The author states the following, followed by the title of this article:

The Conservative looks upon politics as the art of achieving the maximum amount of freedom for individuals that is consistent with the maintenance of social order. The Conservative is the first to understand that the practice of freedom requires the establishment of order: it is impossible for one man to be free if another is able to deny him the exercise of his freedom. But the Conservative also knows that the political power on which order is based is a self-aggrandizing force; that its appetite grows with eating. He knows that the utmost vigilance and care are required to keep political power within its proper bounds

He was right in 1960; he is still right today.

The US Constitution was crafted by a handful, practically speaking, of individuals who were careful to establish and perpetuate that government which was best suited to ensuring that the freedoms of the majority and minority were both taken into account in such a manner to ensure that balance could be maintained. Yes, slavery was not addressed and proscribed, as it ought to have been. Surprisingly, the people who wrote the Constitution had to hammer out any number of compromises to come up with a document which they thought would be able to be ratified.
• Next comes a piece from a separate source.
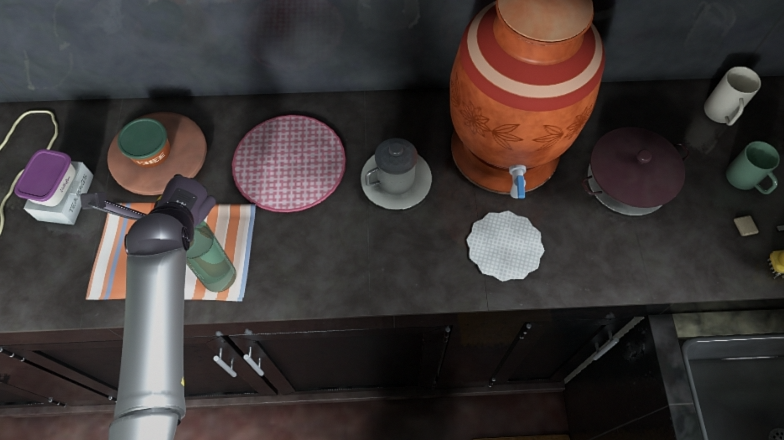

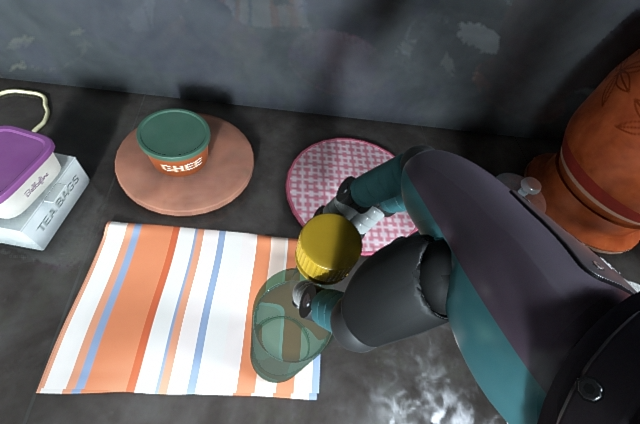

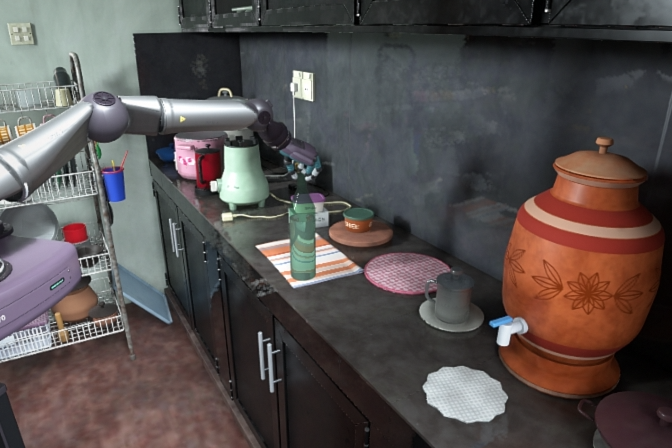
The issue of slavery was therefore shelved for about 80 years, then pulled off the shelf for an extremely bloody review and revision. I’m not claiming perfection on part of those who are commonly called the Founding Fathers. I am claiming that they were interested in encouraging the practice of freedom; that they were conservatives at heart, by design, and by decree.

It is past time for some exercise of the “utmost vigilance and care . . . to keep political power within its proper bounds.”